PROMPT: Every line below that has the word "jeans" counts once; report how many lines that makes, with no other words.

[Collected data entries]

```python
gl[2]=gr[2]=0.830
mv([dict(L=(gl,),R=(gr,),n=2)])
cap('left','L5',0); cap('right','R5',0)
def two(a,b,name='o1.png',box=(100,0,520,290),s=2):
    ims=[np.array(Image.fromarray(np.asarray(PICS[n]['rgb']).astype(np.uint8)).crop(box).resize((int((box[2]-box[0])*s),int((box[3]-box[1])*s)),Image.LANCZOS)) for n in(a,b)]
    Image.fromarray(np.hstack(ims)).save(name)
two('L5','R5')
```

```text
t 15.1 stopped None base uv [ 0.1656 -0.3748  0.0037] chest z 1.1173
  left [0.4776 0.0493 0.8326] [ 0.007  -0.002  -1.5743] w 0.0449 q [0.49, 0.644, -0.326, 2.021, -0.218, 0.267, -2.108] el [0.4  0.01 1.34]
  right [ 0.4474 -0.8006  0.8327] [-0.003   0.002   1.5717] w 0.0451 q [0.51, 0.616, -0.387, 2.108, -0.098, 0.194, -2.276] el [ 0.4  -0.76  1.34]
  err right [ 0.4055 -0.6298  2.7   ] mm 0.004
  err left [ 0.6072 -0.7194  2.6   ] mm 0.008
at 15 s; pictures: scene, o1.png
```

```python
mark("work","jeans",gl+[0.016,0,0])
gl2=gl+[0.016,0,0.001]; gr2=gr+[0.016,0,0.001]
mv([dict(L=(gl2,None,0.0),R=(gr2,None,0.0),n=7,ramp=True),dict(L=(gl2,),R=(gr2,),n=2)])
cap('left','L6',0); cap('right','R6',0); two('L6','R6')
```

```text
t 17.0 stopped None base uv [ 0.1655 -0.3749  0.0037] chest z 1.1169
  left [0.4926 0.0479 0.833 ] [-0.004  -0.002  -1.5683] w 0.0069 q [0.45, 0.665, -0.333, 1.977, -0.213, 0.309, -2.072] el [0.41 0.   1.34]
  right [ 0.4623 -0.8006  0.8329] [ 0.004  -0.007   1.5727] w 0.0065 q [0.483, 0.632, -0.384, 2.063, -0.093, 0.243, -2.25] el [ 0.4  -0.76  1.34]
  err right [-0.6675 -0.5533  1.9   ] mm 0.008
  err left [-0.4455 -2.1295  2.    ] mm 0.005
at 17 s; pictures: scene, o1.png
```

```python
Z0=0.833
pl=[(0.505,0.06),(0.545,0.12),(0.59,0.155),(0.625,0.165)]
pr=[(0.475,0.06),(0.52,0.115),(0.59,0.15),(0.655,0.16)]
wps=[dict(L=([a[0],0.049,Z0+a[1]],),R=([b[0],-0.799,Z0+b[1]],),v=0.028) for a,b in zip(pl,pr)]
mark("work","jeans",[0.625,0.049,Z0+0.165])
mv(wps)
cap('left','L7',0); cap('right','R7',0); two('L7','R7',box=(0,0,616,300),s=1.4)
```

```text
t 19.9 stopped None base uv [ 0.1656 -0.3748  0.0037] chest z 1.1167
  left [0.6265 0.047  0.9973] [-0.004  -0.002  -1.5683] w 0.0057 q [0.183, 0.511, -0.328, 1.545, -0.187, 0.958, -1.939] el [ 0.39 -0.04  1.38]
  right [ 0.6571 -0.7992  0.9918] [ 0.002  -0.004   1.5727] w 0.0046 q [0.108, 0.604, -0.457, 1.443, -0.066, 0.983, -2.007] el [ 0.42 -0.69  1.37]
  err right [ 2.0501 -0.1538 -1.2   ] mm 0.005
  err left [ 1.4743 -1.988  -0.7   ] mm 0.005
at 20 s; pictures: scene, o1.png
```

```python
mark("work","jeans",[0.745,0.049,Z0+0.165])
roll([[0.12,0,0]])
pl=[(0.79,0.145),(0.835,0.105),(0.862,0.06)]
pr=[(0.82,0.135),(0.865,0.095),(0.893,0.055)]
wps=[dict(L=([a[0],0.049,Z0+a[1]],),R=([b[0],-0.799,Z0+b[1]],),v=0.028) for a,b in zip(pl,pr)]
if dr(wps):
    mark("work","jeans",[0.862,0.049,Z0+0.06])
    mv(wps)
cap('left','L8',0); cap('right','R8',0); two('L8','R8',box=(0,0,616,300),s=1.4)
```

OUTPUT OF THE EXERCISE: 4